Стах молчит. Сказать ему не то что бы нечего, но ему словно сводит челюсти, не давая открыть рот и сказать хоть что-нибудь.
— Дай мне бинты.
Сменяет повязки он себе сам. Дрожащими руками, криво и наперекосяк, отдирая простынь от ожогов вместе со спёкшейся кровью и коростами, но не произнося ни звука. Рубин молчит тоже — он просто не может ничего возразить, он заворожённо наблюдает за дрожащим вальсом ладоней и пальцев, за тем, как они раскручивают марлевые полосы, как скрывают под собой обожжённое марево, как пропитываются кровью, как только касаются обнажённой кожи.
— Ты можешь идти, — говорит он, обнимая лицо патанатома ладонями, испачканными в каплях и следах крови; они мажут по вискам и щекам, но никому из них до этого нет особого дела. — Иди, а я останусь. Только дай мне сказать.
Вот он, вот шанс разразиться тирадой, парой ласковых слов вправить незадачливому архитектору мозги, как следует, но челюсти всё ещё сводит, словно по какому-то колдовству. По этому же колдовству от одного только взгляда Петра в груди что-то с треском разламывается, разлетаясь в щепки, и душа его, разбитая на осколки, превращается в зеркальную крошку, ссыпаясь колкой горсткой на дугу диафрагмы.
— Симон дал этому городу жизнь. Фархад наполнил его тулово органами, Юлия провела сосуды, а мы с братом… мы создали утробу, — он сглатывает сухо, жмурится, морщится, а потом подаётся вперёд, упираясь своим горячим лбом в чужой, касаясь кончиками носов, закрывая глаза, чтобы они не заболели от того, как близко он старается взглянуть. Больному не нужны глаза, чтобы видеть; больному обо всём расскажет голос его болезни.

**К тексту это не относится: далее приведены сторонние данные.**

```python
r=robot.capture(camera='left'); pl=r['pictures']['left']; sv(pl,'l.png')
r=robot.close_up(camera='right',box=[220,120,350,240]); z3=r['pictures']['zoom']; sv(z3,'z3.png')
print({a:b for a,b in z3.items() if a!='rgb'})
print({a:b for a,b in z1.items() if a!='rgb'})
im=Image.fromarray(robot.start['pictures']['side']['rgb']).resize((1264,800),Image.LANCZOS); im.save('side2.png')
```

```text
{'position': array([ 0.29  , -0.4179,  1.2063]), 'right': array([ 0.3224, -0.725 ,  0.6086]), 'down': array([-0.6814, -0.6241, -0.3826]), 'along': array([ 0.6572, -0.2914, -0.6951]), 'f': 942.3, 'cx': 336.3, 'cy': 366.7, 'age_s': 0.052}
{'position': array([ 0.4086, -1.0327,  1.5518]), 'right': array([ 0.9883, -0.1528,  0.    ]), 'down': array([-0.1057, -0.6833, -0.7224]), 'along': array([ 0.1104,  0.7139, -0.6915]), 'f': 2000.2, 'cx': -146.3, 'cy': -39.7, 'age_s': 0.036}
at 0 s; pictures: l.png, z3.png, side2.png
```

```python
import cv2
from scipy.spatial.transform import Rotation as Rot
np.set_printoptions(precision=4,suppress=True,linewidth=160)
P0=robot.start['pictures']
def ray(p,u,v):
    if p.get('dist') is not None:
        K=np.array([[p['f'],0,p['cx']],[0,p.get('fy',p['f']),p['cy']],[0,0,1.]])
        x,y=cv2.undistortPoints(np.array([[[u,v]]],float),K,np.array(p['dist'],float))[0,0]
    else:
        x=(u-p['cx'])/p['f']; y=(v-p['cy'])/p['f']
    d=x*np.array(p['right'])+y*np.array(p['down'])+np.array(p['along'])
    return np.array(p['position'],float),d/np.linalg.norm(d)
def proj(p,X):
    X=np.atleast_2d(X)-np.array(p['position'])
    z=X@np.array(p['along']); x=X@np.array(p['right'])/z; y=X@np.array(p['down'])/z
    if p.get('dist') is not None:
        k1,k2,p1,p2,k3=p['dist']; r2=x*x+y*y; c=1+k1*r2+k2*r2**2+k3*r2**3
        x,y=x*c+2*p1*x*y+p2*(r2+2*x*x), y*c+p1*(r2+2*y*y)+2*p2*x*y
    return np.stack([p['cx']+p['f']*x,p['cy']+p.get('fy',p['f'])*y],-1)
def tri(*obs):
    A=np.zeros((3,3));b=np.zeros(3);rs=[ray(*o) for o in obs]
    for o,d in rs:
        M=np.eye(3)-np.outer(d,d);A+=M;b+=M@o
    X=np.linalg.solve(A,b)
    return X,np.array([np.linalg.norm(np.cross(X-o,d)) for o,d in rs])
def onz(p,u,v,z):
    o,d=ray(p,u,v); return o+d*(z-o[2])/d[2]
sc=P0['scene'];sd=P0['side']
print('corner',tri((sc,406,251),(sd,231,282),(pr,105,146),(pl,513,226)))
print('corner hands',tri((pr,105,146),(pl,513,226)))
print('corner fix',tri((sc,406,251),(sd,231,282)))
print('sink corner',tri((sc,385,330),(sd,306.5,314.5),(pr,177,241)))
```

О том, что Рубин замирает, что вздыхает гнилую кровь, что он сойдёт с ума, но взгляда не отведёт от бледной кожи и тонких венок на подрагивающих веках.
О том, что скоро всё закончится.
О том, что Башня несёт в себе дитя, и кто-то обязан обрезать его пуповину.
— Я убил Фархада.
Чья рука держала нож?
Чьи руки оттолкнули его от себя?
Кто замахнулся пустой винной бутылкой?
В чьих пальцах оказался камень, втесавшийся в его затылок?
— Ты убил Симона.
Об этом шепчет ему Чума, этим она заполняет ему уши, этим затопляет рассудок.
— Клара убьёт Юлию. И тогда… останусь я. Позволь городу меня убить.
Это просьба, не приказ; последняя просьба рассудка, медленно погружающегося в болезненный продолжительный бред, в предсмертную судорогу, в последний виток великой мысли. Слабое тело падает, валится на Стаха сверху, почти что обессиленное, и он прижимает к себе содрогающуюся грудь, чувствуя, как обвивают его слабые руки, не зная, смеётся Пётр или плачет.
Он сказал ему уходить. Он его не отпускает.
Пётр — чума, что сегодня будет убита.
Вдалеке раздаётся первый артиллерийский залп.